El Caso que lo Resume Todo
La causa penal 3448/2026, instruida contra Celaya por falsedad de declaraciones ante el Instituto Sonorense de Transparencia (ISTAI), es quizás el caso que mejor encapsula la situación. A pesar de constar de 4 mil 345 fojas y un escrito de denuncia de 112 páginas, el caso se desmoronó en la audiencia de formulación de imputación.

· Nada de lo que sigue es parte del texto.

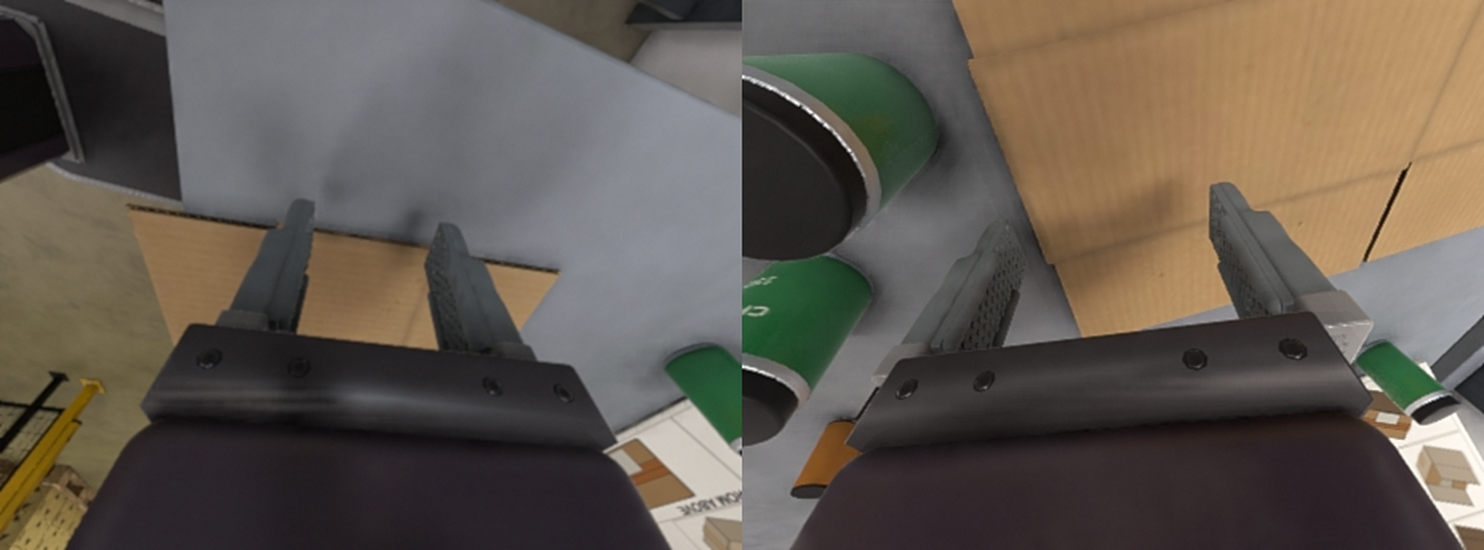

La fiscalía, apenas minutos después de anunciar el delito, tuvo que solicitar un receso al percatarse de que la clasificación penal expuesta era incorrecta. Tras la reclasificación, los abogados del ITSON intentaron solicitar prisión preventiva, argumentando un "patrón reiterado de conflictos con autoridades" y presentando cinco denuncias previamente archivadas contra Celaya. También pidieron medidas cautelares como la prohibición de acercarse o comunicarse con los aproximadamente 20 mil estudiantes y personal del ITSON, además de presentaciones quincenales.
Sin embargo, la jueza dictó auto de no vinculación a proceso, al considerar que la fiscalía no demostró el perjuicio necesario y que el ITSON se consideraba víctima directa.

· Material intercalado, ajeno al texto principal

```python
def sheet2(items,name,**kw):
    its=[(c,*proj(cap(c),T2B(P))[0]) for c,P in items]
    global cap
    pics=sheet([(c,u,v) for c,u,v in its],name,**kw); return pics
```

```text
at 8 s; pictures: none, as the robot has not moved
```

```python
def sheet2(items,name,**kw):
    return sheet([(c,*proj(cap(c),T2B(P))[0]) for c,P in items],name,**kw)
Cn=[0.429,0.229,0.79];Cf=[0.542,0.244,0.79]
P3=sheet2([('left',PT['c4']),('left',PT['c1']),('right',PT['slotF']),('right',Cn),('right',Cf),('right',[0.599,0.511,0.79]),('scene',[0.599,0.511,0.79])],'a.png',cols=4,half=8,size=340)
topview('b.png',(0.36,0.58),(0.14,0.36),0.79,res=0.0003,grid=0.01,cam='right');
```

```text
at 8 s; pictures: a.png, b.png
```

Silencio Oficial y Resistencia Periodística
Nada de esta persecución ha sido un secreto para el gobernador Alfonso Durazo. Los correos electrónicos enviados por Celaya a la Dirección General de Visitaduría de la Fiscalía, documentando lo que considera medidas de protección desproporcionadas, llevan desde febrero de 2025 copia directa al gobernador, al secretario de Gobierno, al fiscal, al vicefiscal y al delegado regional. La respuesta, hasta ahora, ha sido el silencio.

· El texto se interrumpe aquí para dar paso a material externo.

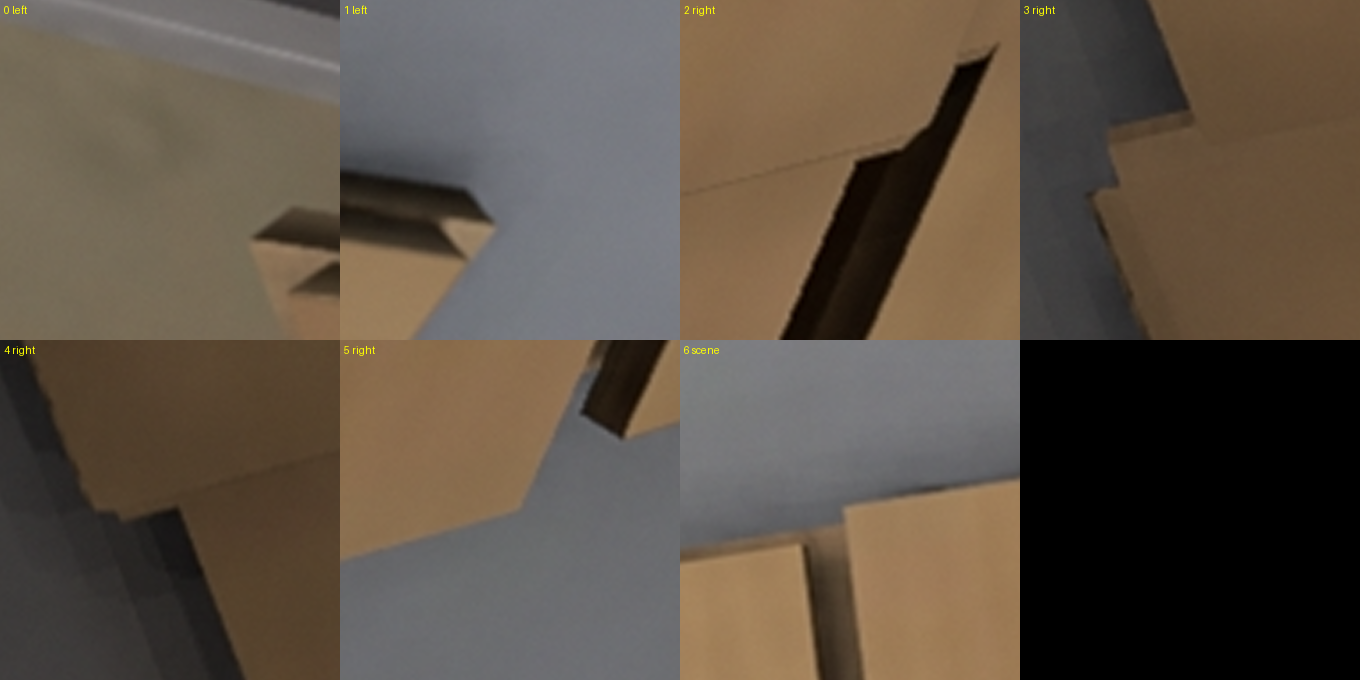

Lo que Roberto Celaya ha vivido y está sobreviviendo es un patrón denunciado por organizaciones internacionales como Artículo 19, la Sociedad Interamericana de Prensa, Amnistía Internacional y la Relatoría Especial de la ONU para la Libertad de Opinión y de Expresión. Estos organismos señalan que regímenes como el actual utilizan la politización de la justicia para silenciar voces críticas.
La persecución judicial contra Celaya es una consecuencia directa de su labor al denunciar un presunto daño al erario por parte de personal del ITSON. A pesar del desgaste, el despido laboral y la incertidumbre jurídica, Celaya reafirma su compromiso.
"A la luz de lo padecido y de lo que sigo padeciendo, uno pudiera cuestionarse eso con toda razón, pero al ver la sociedad en general, las generaciones que vienen, los hijos de uno, ¿debemos agachar la cabeza para no tener problemas, aunque la corrupción siga avanzando? Creo que ante estas reflexiones la respuesta a si vale la pena es sí, sí vale la pena", afirmó.
Mientras tanto, la sombra de la duda se cierne sobre el gobernador Durazo, quien enfrenta investigaciones en Estados Unidos por la donación de un terreno en San Luis Río Colorado, presuntamente con la mediación de su hijo, para la instalación de una fábrica de gorras. Un contexto que añade más leña al fuego de las críticas sobre la opacidad y el posible abuso de poder en Sonora.
El caso de Roberto Celaya Figueroa es un sombrío recordatorio de los riesgos que enfrentan los periodistas en México cuando se atreven a desafiar la corrupción y la impunidad, especialmente en estados donde el poder político parece operar al margen de la ley.